Pertanyaan Sering Diajukan (FAQ)
Apakah Paul Pogba Membuktikan Bahwa Dia Tidak Bersalah Sama Sekali?
Tidak. CAS menyatakan Pogba tetap bersalah atas kelalaian (negligence) karena tidak mengonfirmasi suplemen dari dokter Florida tersebut kepada tim medis Juventus. Oleh sebab itu, sanksi tidak dihapus sepenuhnya, melainkan dikurangi menjadi 18 bulan.
Kapan Paul Pogba Resmi Bebas Bermain Kembali?
Hukuman 18 bulan Pogba dihitung mundur sejak 11 September 2023. Hal ini membuat sanksinya berakhir pada Maret 2025, di mana ia telah secara legal dapat kembali merumput di kompetisi resmi.
Apa Implikasi Putusan CAS Ini Bagi Aturan Anti-Doping WADA di Masa Depan?

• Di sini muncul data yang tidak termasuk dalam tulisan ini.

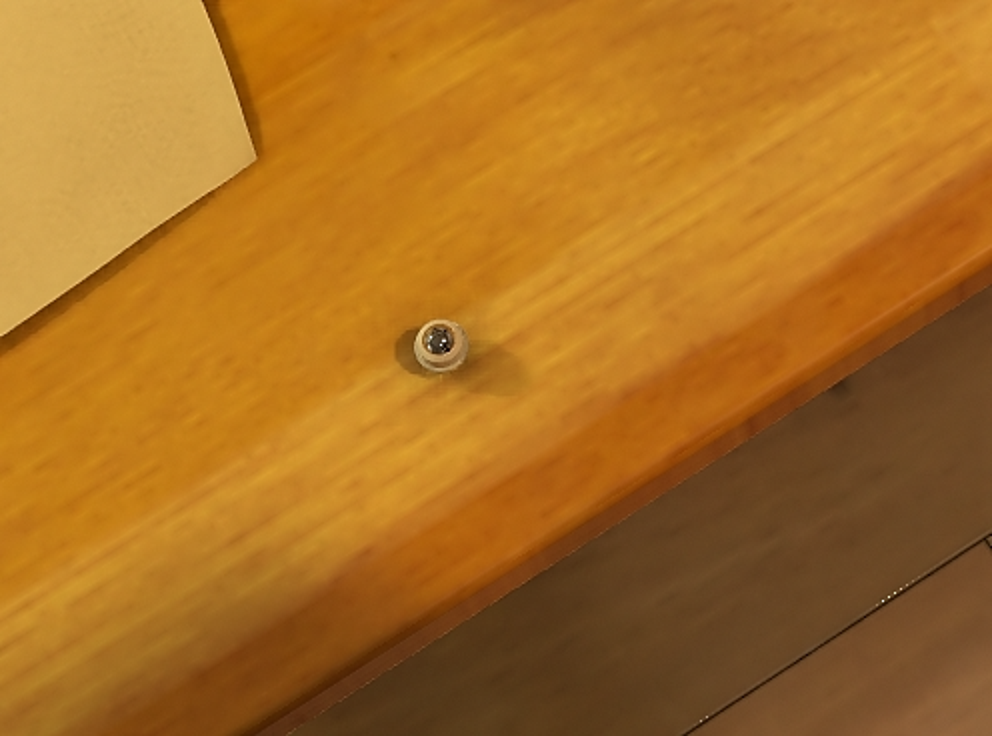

Putusan ini memperkuat kejelasan dalam penetapan tingkatan kesalahan (degree of fault). Kasus ini membedakan secara tegas antara penggunaan doping sistematis yang disengaja (sanksi 4 tahun) dan kelalaian akibat mempercayai profesional medis berlisensi (sanksi 12-24 bulan).
Kesimpulan
Pengurangan sanksi Paul Pogba dari 4 tahun menjadi 18 bulan oleh CAS bukan sekadar kemenangan hukum pribadi sang pemain, melainkan sebuah penegasan atas keseimbangan hukum olahraga modern. Melalui transparansi bukti dan pembuktian absence of intent, hukum anti-doping mampu bersikap adil tanpa mengorbankan integritas olahraga. Bagi ekosistem sepak bola global di tahun 2026, kasus ini menjadi peringatan keras bahwa profesionalisme medis dan ketelitian regulasi adalah fondasi utama yang tidak boleh diabaikan oleh atlet tingkat dunia.